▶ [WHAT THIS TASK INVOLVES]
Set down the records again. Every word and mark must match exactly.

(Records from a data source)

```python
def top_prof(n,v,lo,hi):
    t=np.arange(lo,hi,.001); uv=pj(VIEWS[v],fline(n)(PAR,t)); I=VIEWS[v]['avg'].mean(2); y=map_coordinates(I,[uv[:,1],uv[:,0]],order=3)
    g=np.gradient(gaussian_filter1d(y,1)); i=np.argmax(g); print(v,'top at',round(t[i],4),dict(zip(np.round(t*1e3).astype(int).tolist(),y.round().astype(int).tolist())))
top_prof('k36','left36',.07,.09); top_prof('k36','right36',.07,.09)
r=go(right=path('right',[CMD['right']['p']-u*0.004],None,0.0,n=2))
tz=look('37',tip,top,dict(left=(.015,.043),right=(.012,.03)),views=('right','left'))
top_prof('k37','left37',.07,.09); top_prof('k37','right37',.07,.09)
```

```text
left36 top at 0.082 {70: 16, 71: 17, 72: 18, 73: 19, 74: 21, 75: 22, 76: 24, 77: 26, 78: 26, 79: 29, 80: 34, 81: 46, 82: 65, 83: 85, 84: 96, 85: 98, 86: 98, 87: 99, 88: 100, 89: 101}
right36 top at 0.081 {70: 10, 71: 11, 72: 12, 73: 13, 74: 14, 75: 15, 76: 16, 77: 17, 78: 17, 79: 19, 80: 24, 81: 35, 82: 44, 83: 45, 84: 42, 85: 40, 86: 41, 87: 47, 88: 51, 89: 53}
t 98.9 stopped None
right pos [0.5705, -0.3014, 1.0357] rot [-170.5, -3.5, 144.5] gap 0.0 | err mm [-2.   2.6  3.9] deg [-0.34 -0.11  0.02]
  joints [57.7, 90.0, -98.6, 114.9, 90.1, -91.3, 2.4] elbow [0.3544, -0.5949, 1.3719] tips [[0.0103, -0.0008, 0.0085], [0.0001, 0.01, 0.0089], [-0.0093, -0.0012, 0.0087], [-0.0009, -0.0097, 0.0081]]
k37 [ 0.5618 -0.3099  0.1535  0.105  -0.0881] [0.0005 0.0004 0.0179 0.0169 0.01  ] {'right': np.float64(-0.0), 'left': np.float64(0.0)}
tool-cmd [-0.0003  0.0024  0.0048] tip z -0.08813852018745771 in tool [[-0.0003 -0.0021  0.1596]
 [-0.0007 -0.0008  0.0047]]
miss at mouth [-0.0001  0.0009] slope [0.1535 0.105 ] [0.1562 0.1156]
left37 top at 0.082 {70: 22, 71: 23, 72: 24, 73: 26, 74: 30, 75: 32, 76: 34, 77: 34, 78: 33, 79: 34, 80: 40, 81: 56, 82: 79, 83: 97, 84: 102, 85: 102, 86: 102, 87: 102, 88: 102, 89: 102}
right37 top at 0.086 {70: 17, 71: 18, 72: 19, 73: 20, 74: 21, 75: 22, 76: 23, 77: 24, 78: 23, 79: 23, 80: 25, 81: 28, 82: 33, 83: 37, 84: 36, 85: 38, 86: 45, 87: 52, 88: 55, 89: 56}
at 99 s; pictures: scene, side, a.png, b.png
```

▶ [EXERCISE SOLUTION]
```python
def top_prof(n,v,lo,hi):
    t=np.arange(lo,hi,.001); uv=pj(VIEWS[v],fline(n)(PAR,t)); I=VIEWS[v]['avg'].mean(2); y=map_coordinates(I,[uv[:,1],uv[:,0]],order=3)
    g=np.gradient(gaussian_filter1d(y,1)); i=np.argmax(g); print(v,'top at',round(t[i],4),dict(zip(np.round(t*1e3).astype(int).tolist(),y.round().astype(int).tolist())))
top_prof('k36','left36',.07,.09); top_prof('k36','right36',.07,.09)
r=go(right=path('right',[CMD['right']['p']-u*0.004],None,0.0,n=2))
tz=look('37',tip,top,dict(left=(.015,.043),right=(.012,.03)),views=('right','left'))
top_prof('k37','left37',.07,.09); top_prof('k37','right37',.07,.09)
```

```text
left36 top at 0.082 {70: 16, 71: 17, 72: 18, 73: 19, 74: 21, 75: 22, 76: 24, 77: 26, 78: 26, 79: 29, 80: 34, 81: 46, 82: 65, 83: 85, 84: 96, 85: 98, 86: 98, 87: 99, 88: 100, 89: 101}
right36 top at 0.081 {70: 10, 71: 11, 72: 12, 73: 13, 74: 14, 75: 15, 76: 16, 77: 17, 78: 17, 79: 19, 80: 24, 81: 35, 82: 44, 83: 45, 84: 42, 85: 40, 86: 41, 87: 47, 88: 51, 89: 53}
t 98.9 stopped None
right pos [0.5705, -0.3014, 1.0357] rot [-170.5, -3.5, 144.5] gap 0.0 | err mm [-2.   2.6  3.9] deg [-0.34 -0.11  0.02]
  joints [57.7, 90.0, -98.6, 114.9, 90.1, -91.3, 2.4] elbow [0.3544, -0.5949, 1.3719] tips [[0.0103, -0.0008, 0.0085], [0.0001, 0.01, 0.0089], [-0.0093, -0.0012, 0.0087], [-0.0009, -0.0097, 0.0081]]
k37 [ 0.5618 -0.3099  0.1535  0.105  -0.0881] [0.0005 0.0004 0.0179 0.0169 0.01  ] {'right': np.float64(-0.0), 'left': np.float64(0.0)}
tool-cmd [-0.0003  0.0024  0.0048] tip z -0.08813852018745771 in tool [[-0.0003 -0.0021  0.1596]
 [-0.0007 -0.0008  0.0047]]
miss at mouth [-0.0001  0.0009] slope [0.1535 0.105 ] [0.1562 0.1156]
left37 top at 0.082 {70: 22, 71: 23, 72: 24, 73: 26, 74: 30, 75: 32, 76: 34, 77: 34, 78: 33, 79: 34, 80: 40, 81: 56, 82: 79, 83: 97, 84: 102, 85: 102, 86: 102, 87: 102, 88: 102, 89: 102}
right37 top at 0.086 {70: 17, 71: 18, 72: 19, 73: 20, 74: 21, 75: 22, 76: 23, 77: 24, 78: 23, 79: 23, 80: 25, 81: 28, 82: 33, 83: 37, 84: 36, 85: 38, 86: 45, 87: 52, 88: 55, 89: 56}
at 99 s; pictures: scene, side, a.png, b.png
```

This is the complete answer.